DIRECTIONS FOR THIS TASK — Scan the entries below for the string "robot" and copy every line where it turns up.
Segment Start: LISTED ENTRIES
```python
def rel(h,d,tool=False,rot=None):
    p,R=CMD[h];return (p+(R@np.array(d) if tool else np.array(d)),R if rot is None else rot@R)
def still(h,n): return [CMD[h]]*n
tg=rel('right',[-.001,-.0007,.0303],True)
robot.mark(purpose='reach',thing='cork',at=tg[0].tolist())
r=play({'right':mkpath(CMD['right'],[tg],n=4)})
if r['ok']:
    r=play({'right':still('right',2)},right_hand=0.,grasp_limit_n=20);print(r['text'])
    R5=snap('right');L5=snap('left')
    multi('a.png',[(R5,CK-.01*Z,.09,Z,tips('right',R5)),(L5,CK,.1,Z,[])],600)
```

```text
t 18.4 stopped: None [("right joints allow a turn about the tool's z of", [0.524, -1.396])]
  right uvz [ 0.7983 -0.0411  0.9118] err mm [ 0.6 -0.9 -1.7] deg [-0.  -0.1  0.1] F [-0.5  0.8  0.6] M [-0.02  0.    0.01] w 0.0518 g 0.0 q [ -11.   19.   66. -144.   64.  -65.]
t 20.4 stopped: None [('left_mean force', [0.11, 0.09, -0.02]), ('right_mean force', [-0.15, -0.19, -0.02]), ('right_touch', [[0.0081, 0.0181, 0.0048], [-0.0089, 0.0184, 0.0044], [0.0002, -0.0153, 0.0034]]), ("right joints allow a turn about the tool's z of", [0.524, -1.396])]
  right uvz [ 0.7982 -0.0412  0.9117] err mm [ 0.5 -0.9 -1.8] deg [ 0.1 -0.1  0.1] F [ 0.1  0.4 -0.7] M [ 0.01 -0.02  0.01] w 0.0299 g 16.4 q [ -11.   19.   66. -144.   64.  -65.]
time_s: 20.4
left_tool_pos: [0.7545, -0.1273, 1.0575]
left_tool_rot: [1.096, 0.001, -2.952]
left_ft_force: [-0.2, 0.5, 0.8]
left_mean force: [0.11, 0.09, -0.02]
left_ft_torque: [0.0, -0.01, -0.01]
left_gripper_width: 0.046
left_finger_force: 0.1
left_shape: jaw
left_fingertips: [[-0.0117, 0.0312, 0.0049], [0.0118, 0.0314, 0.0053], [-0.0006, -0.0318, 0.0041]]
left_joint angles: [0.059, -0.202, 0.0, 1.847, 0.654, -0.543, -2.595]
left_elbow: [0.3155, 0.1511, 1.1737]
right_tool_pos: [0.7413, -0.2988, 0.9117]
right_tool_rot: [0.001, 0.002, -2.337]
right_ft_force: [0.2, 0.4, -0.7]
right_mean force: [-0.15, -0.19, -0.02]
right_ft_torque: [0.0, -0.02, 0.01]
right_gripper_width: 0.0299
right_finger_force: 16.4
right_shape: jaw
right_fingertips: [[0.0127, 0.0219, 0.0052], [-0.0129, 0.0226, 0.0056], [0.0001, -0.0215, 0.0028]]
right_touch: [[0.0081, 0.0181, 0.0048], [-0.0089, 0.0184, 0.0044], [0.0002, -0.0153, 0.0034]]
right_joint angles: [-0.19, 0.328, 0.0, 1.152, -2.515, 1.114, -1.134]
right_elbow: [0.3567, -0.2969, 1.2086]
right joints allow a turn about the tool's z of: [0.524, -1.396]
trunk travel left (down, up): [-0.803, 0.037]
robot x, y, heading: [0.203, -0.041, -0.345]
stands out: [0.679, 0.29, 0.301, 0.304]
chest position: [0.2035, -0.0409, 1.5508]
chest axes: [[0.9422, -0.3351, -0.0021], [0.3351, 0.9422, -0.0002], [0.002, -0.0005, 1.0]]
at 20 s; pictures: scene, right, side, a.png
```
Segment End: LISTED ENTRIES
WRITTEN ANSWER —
robot.mark(purpose='reach',thing='cork',at=tg[0].tolist())
robot x, y, heading: [0.203, -0.041, -0.345]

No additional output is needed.